Tuesday 10 December 2019
Economie

Franc CFA/ Une possible réforme avant fin 2019 en Côte d’Ivoire/ Délocalisation des réserves en Suisse, grincements de dents à la BCEAO…mais rien sur le taux de change

Ne dit-on pas qu’une goutte d’eau persistante finit toujours par creuser la pierre ? Il y a encore huit mois, Alassane Ouattara bombait le torse et affirmait que le franc CFA avait toutes les qualités et qualifiait de « faux débat » les critiques portées à son encontre. Deux semaines exactement après l’ouverture du débat sur cette monnaie coloniale, hasard de calendrier ou pied de nez de dame nature, le journal panafricain Jeuneafrique.com, dans sa parution n°3068-3069 du 27 octobre au 9 novembre 2019, « met le cap sur la réforme ».

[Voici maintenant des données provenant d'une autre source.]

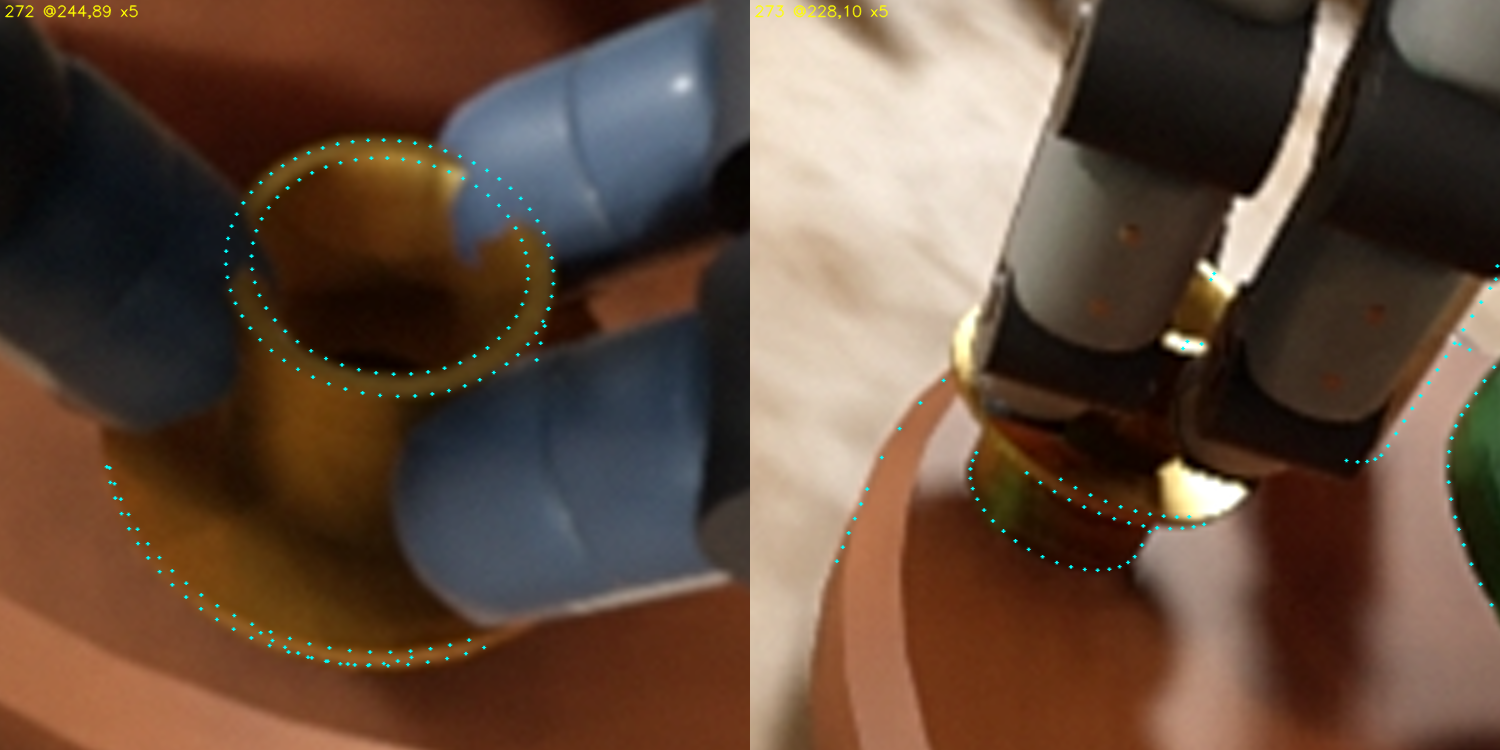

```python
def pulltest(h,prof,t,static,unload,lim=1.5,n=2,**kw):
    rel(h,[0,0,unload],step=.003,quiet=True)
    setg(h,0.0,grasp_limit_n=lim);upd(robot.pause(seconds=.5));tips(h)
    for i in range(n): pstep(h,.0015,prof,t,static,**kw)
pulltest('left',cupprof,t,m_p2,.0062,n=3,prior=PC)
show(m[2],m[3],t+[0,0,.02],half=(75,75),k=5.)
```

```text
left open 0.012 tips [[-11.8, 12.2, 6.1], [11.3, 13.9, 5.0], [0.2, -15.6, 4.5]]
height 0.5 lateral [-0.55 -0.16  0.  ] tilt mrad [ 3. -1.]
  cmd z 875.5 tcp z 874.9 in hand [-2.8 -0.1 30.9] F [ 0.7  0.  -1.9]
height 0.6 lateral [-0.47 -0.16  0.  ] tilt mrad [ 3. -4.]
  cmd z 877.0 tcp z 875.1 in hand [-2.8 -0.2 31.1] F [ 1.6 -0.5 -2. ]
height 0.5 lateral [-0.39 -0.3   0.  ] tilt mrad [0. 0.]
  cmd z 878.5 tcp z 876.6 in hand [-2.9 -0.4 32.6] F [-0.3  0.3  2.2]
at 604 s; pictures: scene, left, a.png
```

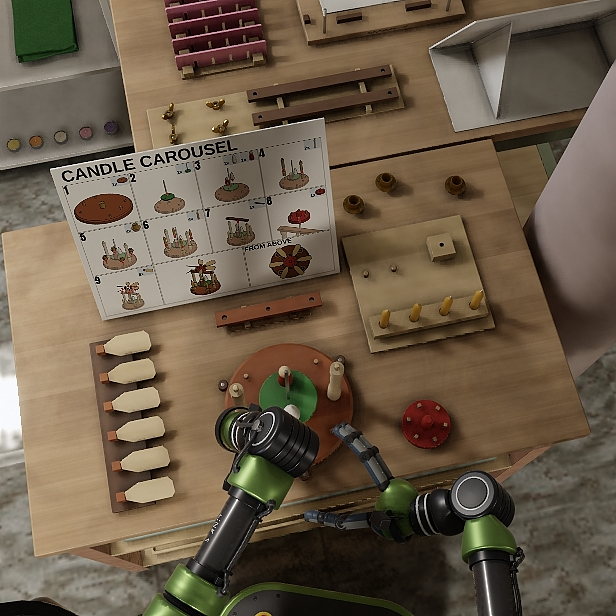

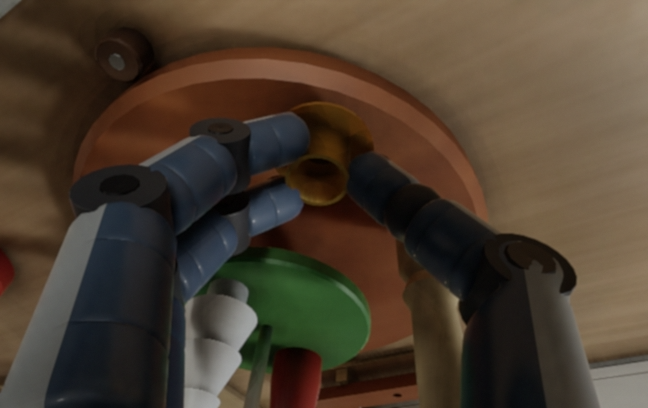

Mais une réforme qui risque de mettre en mauvaise position la France : rien n’est dit sur le taux de change qui, en prélude au passage obligé du franc CFA à l’éco, devrait commencer son exercice de flexibilité, surtout que des pays hors-zone CFA sont invités à prendre le train de juillet en marche. Mais une réforme qui mécontenterait les agents de la BCEAO qui ont trop longtemps profité d’avantages indus et risquent de se voir fermer le robinet des « années de 14 ou 15 mois ». Voici ce qu’en dit le journal panafricain.   

Cap sur la réforme

« Avant la fin de 2019, Emmanuel Macron et les dirigeants de l’UEMOA rendront publique une réforme du franc CFA. Ils devraient saisir l’occasion de la visite du président français à Abidjan, prévue au début décembre (officiellement, ce dernier se fixe pour objectif d’aborder avec son homologue ivoirien Alassane Ouattara des dossiers liés à la coopération bilatérale). Selon nos informations, l’Elysée souhaite que les premiers changements soient amorcés avant le prochain sommet Afrique-France (Bordeaux, juin 2020).

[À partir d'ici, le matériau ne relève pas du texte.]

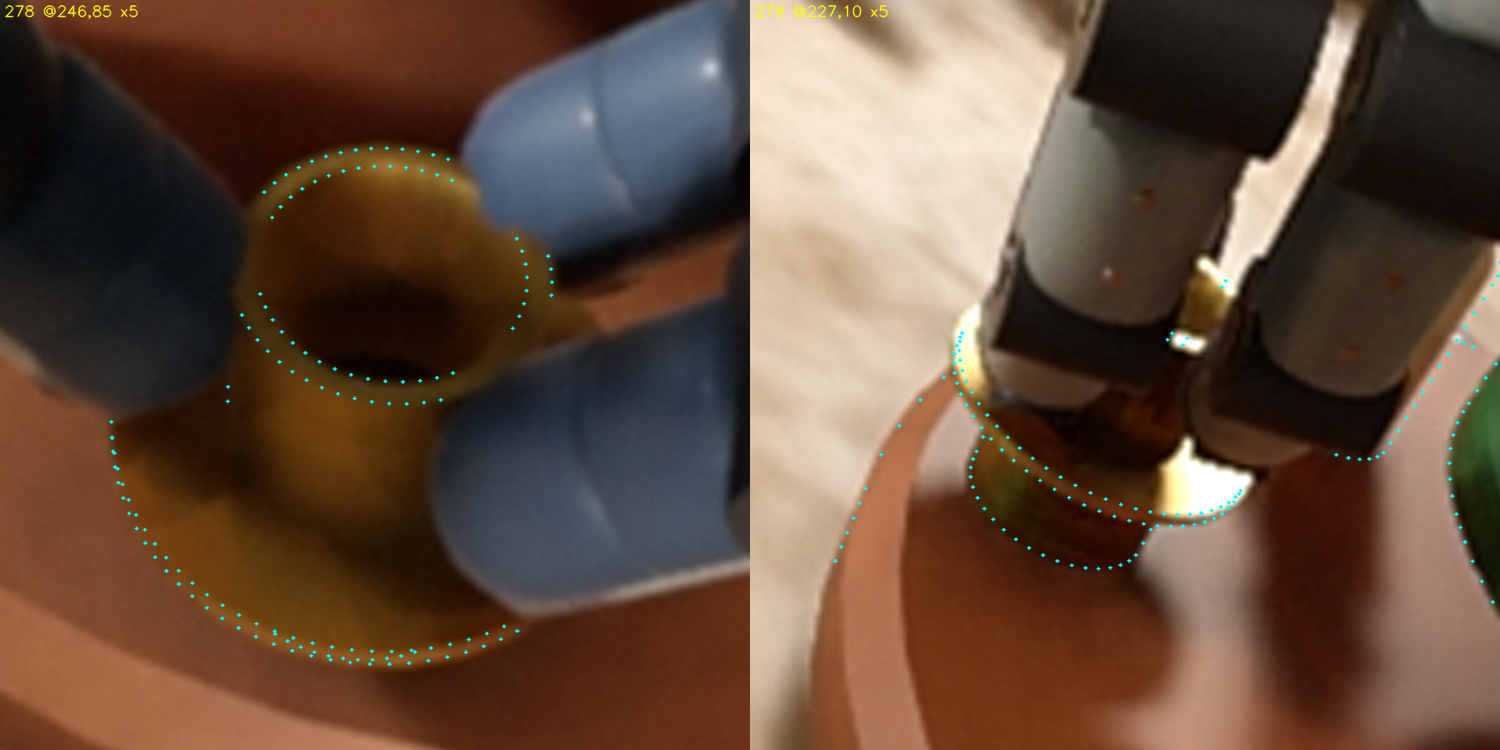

Cette réforme concernera notamment les réserves de change que la BCEAO dépose auprès du Trésor français. Celles-ci devraient progressivement être délocalisées vers une autre institution internationale qui pourrait être, d’après nos sources, la Banque des règlements internationaux (BRI), sise en Suisse. Un changement que la Banque centrale de l’UEMOA voit d’un mauvais oeil. Ses frais de fonctionnement sont en effet financés par les rémunérations (0,75%) accordés par les comptes d’opération tenus par le Trésor français.

Alassane suggère que l’éco, la monnaie unique de la CEDEAO, qui pourrait entrer en vigueur dès juillet 2020, soit utilisée dans un premier temps par les huit pays membres de l’actuelle zone franc CFA d’Afrique de l’Ouest, en plus de la Guinée et du Cap-Vert. Alpha Condé, le président guinéen, serait quant à lui favorable à ce que quelques pays anglophones, comme le Ghana, s’ajoutent à cette liste.

Côté français, Franck Paris, le conseiller Afrique de Macron, s’implique activement dans cette réforme. En coulisses, Wilfried Lauriano do Rego, le coordonnateur du Conseil présidentiel pour l’Afrique, organise des conférences-débats sur l’avenir du franc CFA. Après la rencontre du 14 octobre à Sciences-Po Paris (à laquelle étaient des représentants du Trésor français et Rémy Macheraux, le directeur Afrique et océan Indien du Quai d’Orsay), un nouveau rendez-vous est à l’étude. Il aurait lieu, cette fois, en Afrique ».

Le combat et les réformes sont loin d’être finis

Qu’est-ce qui fait courir Emmanuel Macron, si ce n’est de mettre des dirigeants des pays hors-zone CFA devant le fait accompli, surtout lorsqu’on apprend que le Ghana est invité à prendre le train de l’éco en marche en même temps que les pays de l’UEMOA ?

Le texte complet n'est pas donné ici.